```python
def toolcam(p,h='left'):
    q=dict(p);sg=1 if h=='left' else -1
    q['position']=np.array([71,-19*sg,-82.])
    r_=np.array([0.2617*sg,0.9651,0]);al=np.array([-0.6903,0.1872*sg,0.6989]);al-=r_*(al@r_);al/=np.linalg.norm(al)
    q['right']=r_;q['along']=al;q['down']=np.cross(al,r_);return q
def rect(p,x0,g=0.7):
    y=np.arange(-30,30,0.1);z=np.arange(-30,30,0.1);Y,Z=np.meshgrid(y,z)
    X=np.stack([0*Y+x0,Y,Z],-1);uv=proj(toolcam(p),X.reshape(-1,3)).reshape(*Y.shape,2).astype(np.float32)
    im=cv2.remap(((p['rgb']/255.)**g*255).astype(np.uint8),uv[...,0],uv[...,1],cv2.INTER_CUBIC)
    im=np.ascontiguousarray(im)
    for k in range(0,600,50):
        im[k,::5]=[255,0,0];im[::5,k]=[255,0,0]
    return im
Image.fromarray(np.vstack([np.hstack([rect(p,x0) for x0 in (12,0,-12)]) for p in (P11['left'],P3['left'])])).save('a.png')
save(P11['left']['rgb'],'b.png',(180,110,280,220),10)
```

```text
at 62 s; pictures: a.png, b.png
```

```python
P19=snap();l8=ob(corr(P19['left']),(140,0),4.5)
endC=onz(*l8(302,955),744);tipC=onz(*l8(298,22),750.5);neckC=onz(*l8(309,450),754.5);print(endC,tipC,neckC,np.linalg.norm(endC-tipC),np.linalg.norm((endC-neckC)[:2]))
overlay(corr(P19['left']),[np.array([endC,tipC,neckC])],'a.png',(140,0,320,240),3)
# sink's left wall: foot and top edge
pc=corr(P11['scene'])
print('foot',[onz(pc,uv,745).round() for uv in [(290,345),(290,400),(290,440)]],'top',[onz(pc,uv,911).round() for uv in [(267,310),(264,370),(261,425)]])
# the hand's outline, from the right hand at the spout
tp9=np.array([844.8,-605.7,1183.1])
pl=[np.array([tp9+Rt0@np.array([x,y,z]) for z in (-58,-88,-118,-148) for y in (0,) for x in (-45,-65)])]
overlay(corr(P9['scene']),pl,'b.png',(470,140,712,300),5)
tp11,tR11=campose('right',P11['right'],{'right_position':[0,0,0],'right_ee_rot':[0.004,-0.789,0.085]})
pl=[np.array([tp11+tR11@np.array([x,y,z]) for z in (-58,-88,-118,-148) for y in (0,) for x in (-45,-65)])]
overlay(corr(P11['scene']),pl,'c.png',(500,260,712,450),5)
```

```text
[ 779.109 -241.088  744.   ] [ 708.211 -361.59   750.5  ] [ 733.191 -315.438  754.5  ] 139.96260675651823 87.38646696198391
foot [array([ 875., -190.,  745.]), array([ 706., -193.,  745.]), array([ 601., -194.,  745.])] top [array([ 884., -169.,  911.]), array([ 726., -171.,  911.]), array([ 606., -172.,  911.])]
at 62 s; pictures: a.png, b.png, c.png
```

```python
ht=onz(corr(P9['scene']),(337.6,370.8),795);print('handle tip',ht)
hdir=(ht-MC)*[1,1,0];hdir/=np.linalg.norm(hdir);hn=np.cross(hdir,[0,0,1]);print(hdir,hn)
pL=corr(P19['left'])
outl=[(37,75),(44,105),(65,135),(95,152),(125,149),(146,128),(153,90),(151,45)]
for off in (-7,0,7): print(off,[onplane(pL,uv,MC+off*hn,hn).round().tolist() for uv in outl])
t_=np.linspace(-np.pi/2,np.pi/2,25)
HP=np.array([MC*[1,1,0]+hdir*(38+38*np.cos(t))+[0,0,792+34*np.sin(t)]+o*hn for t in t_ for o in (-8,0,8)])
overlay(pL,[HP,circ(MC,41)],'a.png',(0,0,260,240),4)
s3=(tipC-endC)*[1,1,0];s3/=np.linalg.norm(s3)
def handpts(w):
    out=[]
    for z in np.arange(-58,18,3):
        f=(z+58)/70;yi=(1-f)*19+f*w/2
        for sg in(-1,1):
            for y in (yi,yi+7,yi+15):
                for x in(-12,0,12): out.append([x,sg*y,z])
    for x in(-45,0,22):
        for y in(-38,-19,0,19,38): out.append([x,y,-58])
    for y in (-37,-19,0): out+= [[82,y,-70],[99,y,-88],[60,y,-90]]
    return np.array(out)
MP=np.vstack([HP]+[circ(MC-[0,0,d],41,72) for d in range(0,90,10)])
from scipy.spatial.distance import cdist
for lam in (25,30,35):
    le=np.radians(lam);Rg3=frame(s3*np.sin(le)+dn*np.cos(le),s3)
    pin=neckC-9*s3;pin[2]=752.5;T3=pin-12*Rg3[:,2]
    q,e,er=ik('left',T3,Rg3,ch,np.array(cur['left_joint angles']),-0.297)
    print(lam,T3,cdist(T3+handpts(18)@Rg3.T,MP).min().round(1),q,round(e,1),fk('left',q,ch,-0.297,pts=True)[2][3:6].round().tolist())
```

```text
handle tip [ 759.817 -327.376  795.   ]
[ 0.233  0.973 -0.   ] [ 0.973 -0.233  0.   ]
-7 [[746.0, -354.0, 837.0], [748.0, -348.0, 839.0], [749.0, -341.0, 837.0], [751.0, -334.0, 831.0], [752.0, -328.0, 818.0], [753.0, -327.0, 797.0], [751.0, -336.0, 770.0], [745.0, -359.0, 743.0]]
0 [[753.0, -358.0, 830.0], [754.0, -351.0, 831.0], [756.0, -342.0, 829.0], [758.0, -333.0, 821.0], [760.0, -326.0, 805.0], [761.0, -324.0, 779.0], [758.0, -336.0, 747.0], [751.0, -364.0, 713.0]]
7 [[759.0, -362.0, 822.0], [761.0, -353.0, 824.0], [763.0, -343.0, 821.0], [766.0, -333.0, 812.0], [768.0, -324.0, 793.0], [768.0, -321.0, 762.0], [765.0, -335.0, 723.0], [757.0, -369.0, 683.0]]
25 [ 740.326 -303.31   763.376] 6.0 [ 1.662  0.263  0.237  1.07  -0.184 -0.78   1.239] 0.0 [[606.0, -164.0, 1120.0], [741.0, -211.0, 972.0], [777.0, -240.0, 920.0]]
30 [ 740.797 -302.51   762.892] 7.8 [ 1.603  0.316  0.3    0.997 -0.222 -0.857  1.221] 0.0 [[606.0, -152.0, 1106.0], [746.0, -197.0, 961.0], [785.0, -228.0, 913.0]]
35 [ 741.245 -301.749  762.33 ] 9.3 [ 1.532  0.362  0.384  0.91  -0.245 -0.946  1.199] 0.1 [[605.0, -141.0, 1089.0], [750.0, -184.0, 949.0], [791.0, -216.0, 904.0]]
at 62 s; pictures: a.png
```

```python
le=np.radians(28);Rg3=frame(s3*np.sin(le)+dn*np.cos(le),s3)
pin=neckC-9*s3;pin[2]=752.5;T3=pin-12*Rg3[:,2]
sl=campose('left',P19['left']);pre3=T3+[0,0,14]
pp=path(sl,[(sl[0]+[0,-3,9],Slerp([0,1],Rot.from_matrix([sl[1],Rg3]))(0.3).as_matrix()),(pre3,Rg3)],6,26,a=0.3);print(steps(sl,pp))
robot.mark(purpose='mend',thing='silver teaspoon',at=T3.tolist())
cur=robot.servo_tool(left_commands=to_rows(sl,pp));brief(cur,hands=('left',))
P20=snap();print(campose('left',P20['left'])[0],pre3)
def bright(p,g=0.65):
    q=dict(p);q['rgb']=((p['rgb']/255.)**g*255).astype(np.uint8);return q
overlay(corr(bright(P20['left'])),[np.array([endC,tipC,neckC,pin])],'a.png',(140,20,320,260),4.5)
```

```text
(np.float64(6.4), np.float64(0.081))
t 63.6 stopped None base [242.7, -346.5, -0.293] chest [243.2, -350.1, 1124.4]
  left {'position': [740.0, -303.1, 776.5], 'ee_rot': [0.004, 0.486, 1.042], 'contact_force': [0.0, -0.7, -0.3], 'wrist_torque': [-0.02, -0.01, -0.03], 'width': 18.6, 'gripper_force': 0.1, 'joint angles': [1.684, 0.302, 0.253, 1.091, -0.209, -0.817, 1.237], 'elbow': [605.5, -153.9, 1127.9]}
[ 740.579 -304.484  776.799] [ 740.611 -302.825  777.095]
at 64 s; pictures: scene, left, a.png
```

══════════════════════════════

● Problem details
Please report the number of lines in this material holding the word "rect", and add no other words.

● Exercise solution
2